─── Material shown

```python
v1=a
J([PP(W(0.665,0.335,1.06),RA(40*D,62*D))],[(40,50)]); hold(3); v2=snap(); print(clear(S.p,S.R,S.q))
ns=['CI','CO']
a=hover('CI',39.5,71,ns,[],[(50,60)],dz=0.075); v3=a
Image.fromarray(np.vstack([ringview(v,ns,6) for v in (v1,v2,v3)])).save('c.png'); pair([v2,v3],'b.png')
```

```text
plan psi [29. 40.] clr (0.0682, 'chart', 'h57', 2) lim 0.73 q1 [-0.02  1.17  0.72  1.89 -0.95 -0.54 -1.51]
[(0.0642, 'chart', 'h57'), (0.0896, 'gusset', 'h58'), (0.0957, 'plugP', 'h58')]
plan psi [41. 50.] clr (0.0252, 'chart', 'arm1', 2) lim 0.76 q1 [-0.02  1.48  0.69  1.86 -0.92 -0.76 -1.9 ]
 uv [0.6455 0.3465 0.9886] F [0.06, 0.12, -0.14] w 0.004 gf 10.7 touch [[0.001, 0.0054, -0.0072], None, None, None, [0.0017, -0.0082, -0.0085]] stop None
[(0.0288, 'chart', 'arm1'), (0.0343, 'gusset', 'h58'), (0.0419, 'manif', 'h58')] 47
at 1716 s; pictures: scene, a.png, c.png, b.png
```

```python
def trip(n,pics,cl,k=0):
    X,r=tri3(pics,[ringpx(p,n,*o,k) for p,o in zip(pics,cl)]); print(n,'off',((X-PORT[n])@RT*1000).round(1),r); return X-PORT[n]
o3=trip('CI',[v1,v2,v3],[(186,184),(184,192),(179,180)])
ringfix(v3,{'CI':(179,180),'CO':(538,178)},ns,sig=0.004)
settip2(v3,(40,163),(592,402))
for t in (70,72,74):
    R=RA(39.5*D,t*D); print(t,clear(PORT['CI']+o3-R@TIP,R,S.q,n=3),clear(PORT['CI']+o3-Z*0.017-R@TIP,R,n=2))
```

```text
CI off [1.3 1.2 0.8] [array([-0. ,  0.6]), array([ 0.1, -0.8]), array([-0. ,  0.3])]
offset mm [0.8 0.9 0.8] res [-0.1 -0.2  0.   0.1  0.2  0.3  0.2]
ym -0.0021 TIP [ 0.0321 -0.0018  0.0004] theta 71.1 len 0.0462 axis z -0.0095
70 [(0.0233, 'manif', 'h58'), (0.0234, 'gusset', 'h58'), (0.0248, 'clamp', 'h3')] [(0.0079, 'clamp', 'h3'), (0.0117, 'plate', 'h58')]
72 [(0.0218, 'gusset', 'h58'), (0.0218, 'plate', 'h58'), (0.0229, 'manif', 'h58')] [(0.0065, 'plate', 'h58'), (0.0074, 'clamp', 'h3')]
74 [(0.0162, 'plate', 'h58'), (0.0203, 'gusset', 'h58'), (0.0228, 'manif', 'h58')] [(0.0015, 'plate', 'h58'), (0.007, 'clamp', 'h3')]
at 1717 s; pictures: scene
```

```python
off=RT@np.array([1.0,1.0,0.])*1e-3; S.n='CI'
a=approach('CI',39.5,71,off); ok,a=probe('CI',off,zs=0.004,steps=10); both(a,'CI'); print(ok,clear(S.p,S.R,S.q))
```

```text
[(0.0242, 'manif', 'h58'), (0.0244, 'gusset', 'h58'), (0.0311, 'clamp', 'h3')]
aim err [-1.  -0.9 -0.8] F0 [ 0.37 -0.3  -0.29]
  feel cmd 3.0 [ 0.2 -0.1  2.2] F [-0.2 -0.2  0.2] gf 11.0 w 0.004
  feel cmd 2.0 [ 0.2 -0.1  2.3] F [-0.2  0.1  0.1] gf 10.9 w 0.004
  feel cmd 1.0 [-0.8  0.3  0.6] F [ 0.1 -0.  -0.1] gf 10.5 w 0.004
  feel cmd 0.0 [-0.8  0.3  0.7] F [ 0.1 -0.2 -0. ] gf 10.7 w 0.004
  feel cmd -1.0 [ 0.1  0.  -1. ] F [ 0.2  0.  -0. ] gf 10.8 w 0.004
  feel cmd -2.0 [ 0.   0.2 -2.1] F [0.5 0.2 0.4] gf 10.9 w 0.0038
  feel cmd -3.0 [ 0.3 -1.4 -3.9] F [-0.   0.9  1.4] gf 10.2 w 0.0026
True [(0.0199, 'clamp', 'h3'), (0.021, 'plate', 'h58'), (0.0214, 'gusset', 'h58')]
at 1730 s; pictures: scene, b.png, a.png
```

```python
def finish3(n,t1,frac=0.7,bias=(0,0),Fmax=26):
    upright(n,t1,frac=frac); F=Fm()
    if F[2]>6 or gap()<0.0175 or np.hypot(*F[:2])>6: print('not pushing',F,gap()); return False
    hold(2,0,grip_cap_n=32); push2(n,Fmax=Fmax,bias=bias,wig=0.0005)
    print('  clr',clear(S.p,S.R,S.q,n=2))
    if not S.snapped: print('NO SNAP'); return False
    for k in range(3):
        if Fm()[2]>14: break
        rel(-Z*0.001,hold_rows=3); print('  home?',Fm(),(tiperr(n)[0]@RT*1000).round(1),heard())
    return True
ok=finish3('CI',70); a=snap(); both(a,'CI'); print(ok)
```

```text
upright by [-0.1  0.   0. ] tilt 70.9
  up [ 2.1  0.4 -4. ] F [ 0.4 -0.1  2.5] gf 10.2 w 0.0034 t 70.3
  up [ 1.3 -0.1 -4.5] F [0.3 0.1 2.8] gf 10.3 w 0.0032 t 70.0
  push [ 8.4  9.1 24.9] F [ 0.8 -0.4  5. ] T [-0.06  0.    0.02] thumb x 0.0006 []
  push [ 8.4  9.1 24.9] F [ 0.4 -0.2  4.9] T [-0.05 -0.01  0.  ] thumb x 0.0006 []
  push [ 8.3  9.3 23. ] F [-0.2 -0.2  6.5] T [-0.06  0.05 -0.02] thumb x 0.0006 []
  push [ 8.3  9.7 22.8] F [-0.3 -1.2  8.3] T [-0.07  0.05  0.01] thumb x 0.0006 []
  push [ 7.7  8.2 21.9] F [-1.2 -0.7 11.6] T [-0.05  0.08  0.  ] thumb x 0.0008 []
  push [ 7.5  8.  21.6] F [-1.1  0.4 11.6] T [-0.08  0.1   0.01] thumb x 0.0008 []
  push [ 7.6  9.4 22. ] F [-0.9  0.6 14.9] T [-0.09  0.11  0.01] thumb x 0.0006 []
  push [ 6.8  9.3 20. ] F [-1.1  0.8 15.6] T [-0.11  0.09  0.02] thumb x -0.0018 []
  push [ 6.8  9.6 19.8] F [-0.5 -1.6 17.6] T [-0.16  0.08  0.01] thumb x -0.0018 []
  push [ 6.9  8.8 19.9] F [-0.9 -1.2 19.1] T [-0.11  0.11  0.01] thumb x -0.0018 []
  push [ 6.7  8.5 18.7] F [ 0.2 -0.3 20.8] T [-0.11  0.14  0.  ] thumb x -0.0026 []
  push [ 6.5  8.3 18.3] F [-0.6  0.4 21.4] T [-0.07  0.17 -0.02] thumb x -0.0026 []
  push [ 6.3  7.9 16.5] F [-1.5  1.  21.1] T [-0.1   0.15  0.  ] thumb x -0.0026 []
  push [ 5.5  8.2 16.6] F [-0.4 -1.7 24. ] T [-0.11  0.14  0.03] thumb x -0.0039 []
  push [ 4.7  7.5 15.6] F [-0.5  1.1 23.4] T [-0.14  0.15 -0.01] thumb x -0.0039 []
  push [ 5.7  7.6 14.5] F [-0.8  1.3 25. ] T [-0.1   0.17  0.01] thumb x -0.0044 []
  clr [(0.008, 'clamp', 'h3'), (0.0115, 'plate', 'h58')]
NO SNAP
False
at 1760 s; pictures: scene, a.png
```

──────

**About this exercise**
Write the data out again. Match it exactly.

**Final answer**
```python
v1=a
J([PP(W(0.665,0.335,1.06),RA(40*D,62*D))],[(40,50)]); hold(3); v2=snap(); print(clear(S.p,S.R,S.q))
ns=['CI','CO']
a=hover('CI',39.5,71,ns,[],[(50,60)],dz=0.075); v3=a
Image.fromarray(np.vstack([ringview(v,ns,6) for v in (v1,v2,v3)])).save('c.png'); pair([v2,v3],'b.png')
```

```text
plan psi [29. 40.] clr (0.0682, 'chart', 'h57', 2) lim 0.73 q1 [-0.02  1.17  0.72  1.89 -0.95 -0.54 -1.51]
[(0.0642, 'chart', 'h57'), (0.0896, 'gusset', 'h58'), (0.0957, 'plugP', 'h58')]
plan psi [41. 50.] clr (0.0252, 'chart', 'arm1', 2) lim 0.76 q1 [-0.02  1.48  0.69  1.86 -0.92 -0.76 -1.9 ]
 uv [0.6455 0.3465 0.9886] F [0.06, 0.12, -0.14] w 0.004 gf 10.7 touch [[0.001, 0.0054, -0.0072], None, None, None, [0.0017, -0.0082, -0.0085]] stop None
[(0.0288, 'chart', 'arm1'), (0.0343, 'gusset', 'h58'), (0.0419, 'manif', 'h58')] 47
at 1716 s; pictures: scene, a.png, c.png, b.png
```

```python
def trip(n,pics,cl,k=0):
    X,r=tri3(pics,[ringpx(p,n,*o,k) for p,o in zip(pics,cl)]); print(n,'off',((X-PORT[n])@RT*1000).round(1),r); return X-PORT[n]
o3=trip('CI',[v1,v2,v3],[(186,184),(184,192),(179,180)])
ringfix(v3,{'CI':(179,180),'CO':(538,178)},ns,sig=0.004)
settip2(v3,(40,163),(592,402))
for t in (70,72,74):
    R=RA(39.5*D,t*D); print(t,clear(PORT['CI']+o3-R@TIP,R,S.q,n=3),clear(PORT['CI']+o3-Z*0.017-R@TIP,R,n=2))
```

```text
CI off [1.3 1.2 0.8] [array([-0. ,  0.6]), array([ 0.1, -0.8]), array([-0. ,  0.3])]
offset mm [0.8 0.9 0.8] res [-0.1 -0.2  0.   0.1  0.2  0.3  0.2]
ym -0.0021 TIP [ 0.0321 -0.0018  0.0004] theta 71.1 len 0.0462 axis z -0.0095
70 [(0.0233, 'manif', 'h58'), (0.0234, 'gusset', 'h58'), (0.0248, 'clamp', 'h3')] [(0.0079, 'clamp', 'h3'), (0.0117, 'plate', 'h58')]
72 [(0.0218, 'gusset', 'h58'), (0.0218, 'plate', 'h58'), (0.0229, 'manif', 'h58')] [(0.0065, 'plate', 'h58'), (0.0074, 'clamp', 'h3')]
74 [(0.0162, 'plate', 'h58'), (0.0203, 'gusset', 'h58'), (0.0228, 'manif', 'h58')] [(0.0015, 'plate', 'h58'), (0.007, 'clamp', 'h3')]
at 1717 s; pictures: scene
```

```python
off=RT@np.array([1.0,1.0,0.])*1e-3; S.n='CI'
a=approach('CI',39.5,71,off); ok,a=probe('CI',off,zs=0.004,steps=10); both(a,'CI'); print(ok,clear(S.p,S.R,S.q))
```

```text
[(0.0242, 'manif', 'h58'), (0.0244, 'gusset', 'h58'), (0.0311, 'clamp', 'h3')]
aim err [-1.  -0.9 -0.8] F0 [ 0.37 -0.3  -0.29]
  feel cmd 3.0 [ 0.2 -0.1  2.2] F [-0.2 -0.2  0.2] gf 11.0 w 0.004
  feel cmd 2.0 [ 0.2 -0.1  2.3] F [-0.2  0.1  0.1] gf 10.9 w 0.004
  feel cmd 1.0 [-0.8  0.3  0.6] F [ 0.1 -0.  -0.1] gf 10.5 w 0.004
  feel cmd 0.0 [-0.8  0.3  0.7] F [ 0.1 -0.2 -0. ] gf 10.7 w 0.004
  feel cmd -1.0 [ 0.1  0.  -1. ] F [ 0.2  0.  -0. ] gf 10.8 w 0.004
  feel cmd -2.0 [ 0.   0.2 -2.1] F [0.5 0.2 0.4] gf 10.9 w 0.0038
  feel cmd -3.0 [ 0.3 -1.4 -3.9] F [-0.   0.9  1.4] gf 10.2 w 0.0026
True [(0.0199, 'clamp', 'h3'), (0.021, 'plate', 'h58'), (0.0214, 'gusset', 'h58')]
at 1730 s; pictures: scene, b.png, a.png
```

```python
def finish3(n,t1,frac=0.7,bias=(0,0),Fmax=26):
    upright(n,t1,frac=frac); F=Fm()
    if F[2]>6 or gap()<0.0175 or np.hypot(*F[:2])>6: print('not pushing',F,gap()); return False
    hold(2,0,grip_cap_n=32); push2(n,Fmax=Fmax,bias=bias,wig=0.0005)
    print('  clr',clear(S.p,S.R,S.q,n=2))
    if not S.snapped: print('NO SNAP'); return False
    for k in range(3):
        if Fm()[2]>14: break
        rel(-Z*0.001,hold_rows=3); print('  home?',Fm(),(tiperr(n)[0]@RT*1000).round(1),heard())
    return True
ok=finish3('CI',70); a=snap(); both(a,'CI'); print(ok)
```

```text
upright by [-0.1  0.   0. ] tilt 70.9
  up [ 2.1  0.4 -4. ] F [ 0.4 -0.1  2.5] gf 10.2 w 0.0034 t 70.3
  up [ 1.3 -0.1 -4.5] F [0.3 0.1 2.8] gf 10.3 w 0.0032 t 70.0
  push [ 8.4  9.1 24.9] F [ 0.8 -0.4  5. ] T [-0.06  0.    0.02] thumb x 0.0006 []
  push [ 8.4  9.1 24.9] F [ 0.4 -0.2  4.9] T [-0.05 -0.01  0.  ] thumb x 0.0006 []
  push [ 8.3  9.3 23. ] F [-0.2 -0.2  6.5] T [-0.06  0.05 -0.02] thumb x 0.0006 []
  push [ 8.3  9.7 22.8] F [-0.3 -1.2  8.3] T [-0.07  0.05  0.01] thumb x 0.0006 []
  push [ 7.7  8.2 21.9] F [-1.2 -0.7 11.6] T [-0.05  0.08  0.  ] thumb x 0.0008 []
  push [ 7.5  8.  21.6] F [-1.1  0.4 11.6] T [-0.08  0.1   0.01] thumb x 0.0008 []
  push [ 7.6  9.4 22. ] F [-0.9  0.6 14.9] T [-0.09  0.11  0.01] thumb x 0.0006 []
  push [ 6.8  9.3 20. ] F [-1.1  0.8 15.6] T [-0.11  0.09  0.02] thumb x -0.0018 []
  push [ 6.8  9.6 19.8] F [-0.5 -1.6 17.6] T [-0.16  0.08  0.01] thumb x -0.0018 []
  push [ 6.9  8.8 19.9] F [-0.9 -1.2 19.1] T [-0.11  0.11  0.01] thumb x -0.0018 []
  push [ 6.7  8.5 18.7] F [ 0.2 -0.3 20.8] T [-0.11  0.14  0.  ] thumb x -0.0026 []
  push [ 6.5  8.3 18.3] F [-0.6  0.4 21.4] T [-0.07  0.17 -0.02] thumb x -0.0026 []
  push [ 6.3  7.9 16.5] F [-1.5  1.  21.1] T [-0.1   0.15  0.  ] thumb x -0.0026 []
  push [ 5.5  8.2 16.6] F [-0.4 -1.7 24. ] T [-0.11  0.14  0.03] thumb x -0.0039 []
  push [ 4.7  7.5 15.6] F [-0.5  1.1 23.4] T [-0.14  0.15 -0.01] thumb x -0.0039 []
  push [ 5.7  7.6 14.5] F [-0.8  1.3 25. ] T [-0.1   0.17  0.01] thumb x -0.0044 []
  clr [(0.008, 'clamp', 'h3'), (0.0115, 'plate', 'h58')]
NO SNAP
False
at 1760 s; pictures: scene, a.png
```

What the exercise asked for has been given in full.